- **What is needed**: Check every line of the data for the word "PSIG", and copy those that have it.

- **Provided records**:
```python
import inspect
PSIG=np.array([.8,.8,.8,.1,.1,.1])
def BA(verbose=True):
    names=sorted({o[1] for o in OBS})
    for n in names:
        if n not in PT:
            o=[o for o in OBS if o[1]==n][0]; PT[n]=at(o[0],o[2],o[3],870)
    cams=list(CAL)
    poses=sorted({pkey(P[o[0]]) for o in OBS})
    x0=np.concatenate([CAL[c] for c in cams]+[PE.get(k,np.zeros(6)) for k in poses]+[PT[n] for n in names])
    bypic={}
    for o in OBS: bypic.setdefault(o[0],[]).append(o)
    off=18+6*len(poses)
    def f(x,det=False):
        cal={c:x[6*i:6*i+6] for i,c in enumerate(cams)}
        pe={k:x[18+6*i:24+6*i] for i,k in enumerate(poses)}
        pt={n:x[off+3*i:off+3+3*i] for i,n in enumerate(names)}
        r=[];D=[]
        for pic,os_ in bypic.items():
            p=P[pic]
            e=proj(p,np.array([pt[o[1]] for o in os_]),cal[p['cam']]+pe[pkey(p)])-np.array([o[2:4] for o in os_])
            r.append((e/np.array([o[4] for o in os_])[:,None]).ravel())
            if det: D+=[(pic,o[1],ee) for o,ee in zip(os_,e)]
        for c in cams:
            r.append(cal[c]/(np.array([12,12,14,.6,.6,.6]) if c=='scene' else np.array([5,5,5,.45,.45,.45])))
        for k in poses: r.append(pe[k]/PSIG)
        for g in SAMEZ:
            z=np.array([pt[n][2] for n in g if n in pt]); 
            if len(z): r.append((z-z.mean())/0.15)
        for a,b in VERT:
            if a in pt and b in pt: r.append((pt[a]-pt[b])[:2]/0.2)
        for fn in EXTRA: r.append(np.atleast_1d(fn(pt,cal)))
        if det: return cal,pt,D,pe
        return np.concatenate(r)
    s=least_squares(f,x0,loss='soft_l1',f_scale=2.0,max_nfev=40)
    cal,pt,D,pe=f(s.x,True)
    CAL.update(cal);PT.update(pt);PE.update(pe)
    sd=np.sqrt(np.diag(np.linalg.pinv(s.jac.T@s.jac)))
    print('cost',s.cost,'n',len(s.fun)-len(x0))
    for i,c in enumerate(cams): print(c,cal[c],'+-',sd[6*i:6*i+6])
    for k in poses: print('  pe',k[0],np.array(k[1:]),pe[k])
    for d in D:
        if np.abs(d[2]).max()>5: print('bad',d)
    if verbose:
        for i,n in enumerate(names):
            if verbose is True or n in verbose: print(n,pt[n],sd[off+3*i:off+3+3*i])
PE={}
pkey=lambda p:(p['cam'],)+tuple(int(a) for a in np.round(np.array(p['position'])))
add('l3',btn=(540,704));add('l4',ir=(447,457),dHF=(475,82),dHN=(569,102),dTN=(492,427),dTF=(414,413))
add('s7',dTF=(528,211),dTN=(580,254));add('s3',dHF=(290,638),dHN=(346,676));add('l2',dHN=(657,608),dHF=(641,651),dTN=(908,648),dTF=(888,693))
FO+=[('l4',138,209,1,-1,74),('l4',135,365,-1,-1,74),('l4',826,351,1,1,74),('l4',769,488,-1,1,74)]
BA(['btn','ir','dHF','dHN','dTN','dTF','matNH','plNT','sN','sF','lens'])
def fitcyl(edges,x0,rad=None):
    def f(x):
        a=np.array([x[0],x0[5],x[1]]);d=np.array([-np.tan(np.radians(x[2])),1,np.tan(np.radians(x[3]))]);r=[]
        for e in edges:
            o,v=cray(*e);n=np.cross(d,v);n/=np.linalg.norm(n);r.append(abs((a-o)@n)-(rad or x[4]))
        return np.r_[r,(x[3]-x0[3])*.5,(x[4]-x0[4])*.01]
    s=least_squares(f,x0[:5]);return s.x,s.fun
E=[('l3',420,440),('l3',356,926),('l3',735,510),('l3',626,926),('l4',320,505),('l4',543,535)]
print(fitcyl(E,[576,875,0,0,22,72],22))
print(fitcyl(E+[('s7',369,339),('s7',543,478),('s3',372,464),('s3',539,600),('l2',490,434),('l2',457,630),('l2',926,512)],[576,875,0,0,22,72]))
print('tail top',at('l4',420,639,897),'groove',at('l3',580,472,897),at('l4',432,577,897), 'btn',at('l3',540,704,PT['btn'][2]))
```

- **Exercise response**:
PSIG=np.array([.8,.8,.8,.1,.1,.1])
        for k in poses: r.append(pe[k]/PSIG)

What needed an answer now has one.